Vv. 1-7. Deus entregou Saul nas mãos de Davi. Era uma oportunidade oferecida a Davi para que exercesse a sua fé e paciência, o reino lhe fora prometido; porém, não tinha ordem para matar o rei. Ele ponderou firmemente consigo mesmo e contra os seus homens, contra a possibilidade de fazer algum dano a Saul, o pecado é algo que deve nos causar sobressalto, e temos que resistir às tentações de pecar. Davi não somente consideraria mal para si mesmo cometer um ato como aquele; tampouco toleraria que os seus homens o praticassem. Deste modo, devolveu bem por mal àquele de quem recebeu mal por bem. Desta maneira, definiu o exemplo para todos os que se dizem cristãos, de não se deixarem vencer pelo mal, mas de vencerem o mal com o bem.

Vv. 8-15. Davi foi falsamente acusado de procurar o mal de Saul; demonstra, então, que a providência divina lhe dera a oportunidade de fazê-lo. E foi com um bom princípio de Deus que se negou a fazê-lo. Declara a sua decidida resolução de não ser jamais o seu próprio vingador, se os homens nos fizerem o mal, Deus nos fará o máximo bem no grande dia do juízo.

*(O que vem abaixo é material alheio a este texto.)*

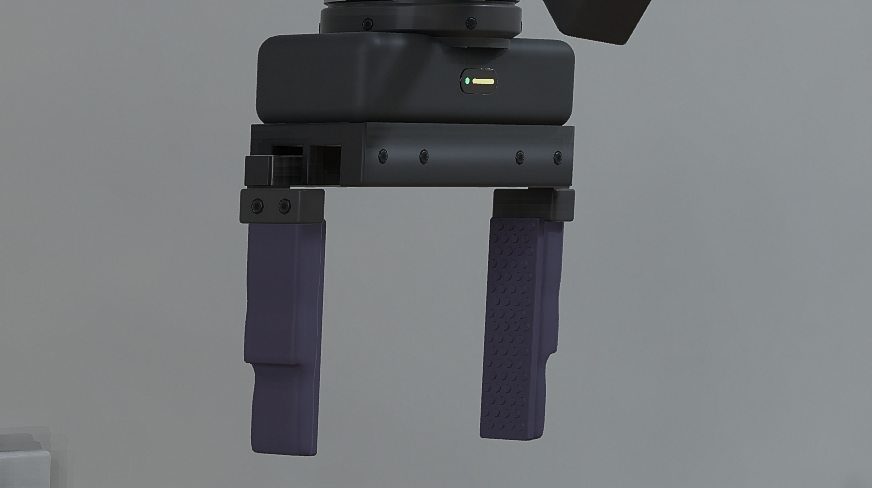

Vv. 16-22. Saul fala completamente vencido pela bondade de Davi. Muitos se lamentam de seus pecados, sem arrepender-se sinceramente deles; choram com amargura por causa deles, mas continuam-lhes enamorados e ligados. Agora Deus cumpriu para com Davi a palavra com que lhe fizera ter esperanças, de que Ele faria sobressair a sua justiça como a luz (sl 37.6). os que procuram manter uma boa consciência, podem deixar que Deus lhes dê o crédito por ela. Mais cedo ou mais tarde, Deus forçará até mesmo os que são da sinagoga de Satanás, a que conheçam e respeitem aqueles a quem Ele tem amado. Davi e Saul se separaram em paz. Saul foi para a sua casa convicto; porém, não convertido; envergonhado pela inveja que sentia em relação a Davi, mas retendo em seu peito esta raiz de amargura; irritado de que quando encontrara Davi, não teve o seu próprio coração inclinado a destruí-lo, como propusera a fazer, o rancor parece frequentemente morto, quando está somente adormecido, e reviverá com força dobrada. Porém, seja o caso em que o Senhor amarre as mãos dos homens, ou seja o caso de afetar os seus corações de modo que não nos firam, a libertação é igualmente dEle. É prova de seu amor e antecipação da nossa salvação, e deve fazer com que nos sintamos agradecidos.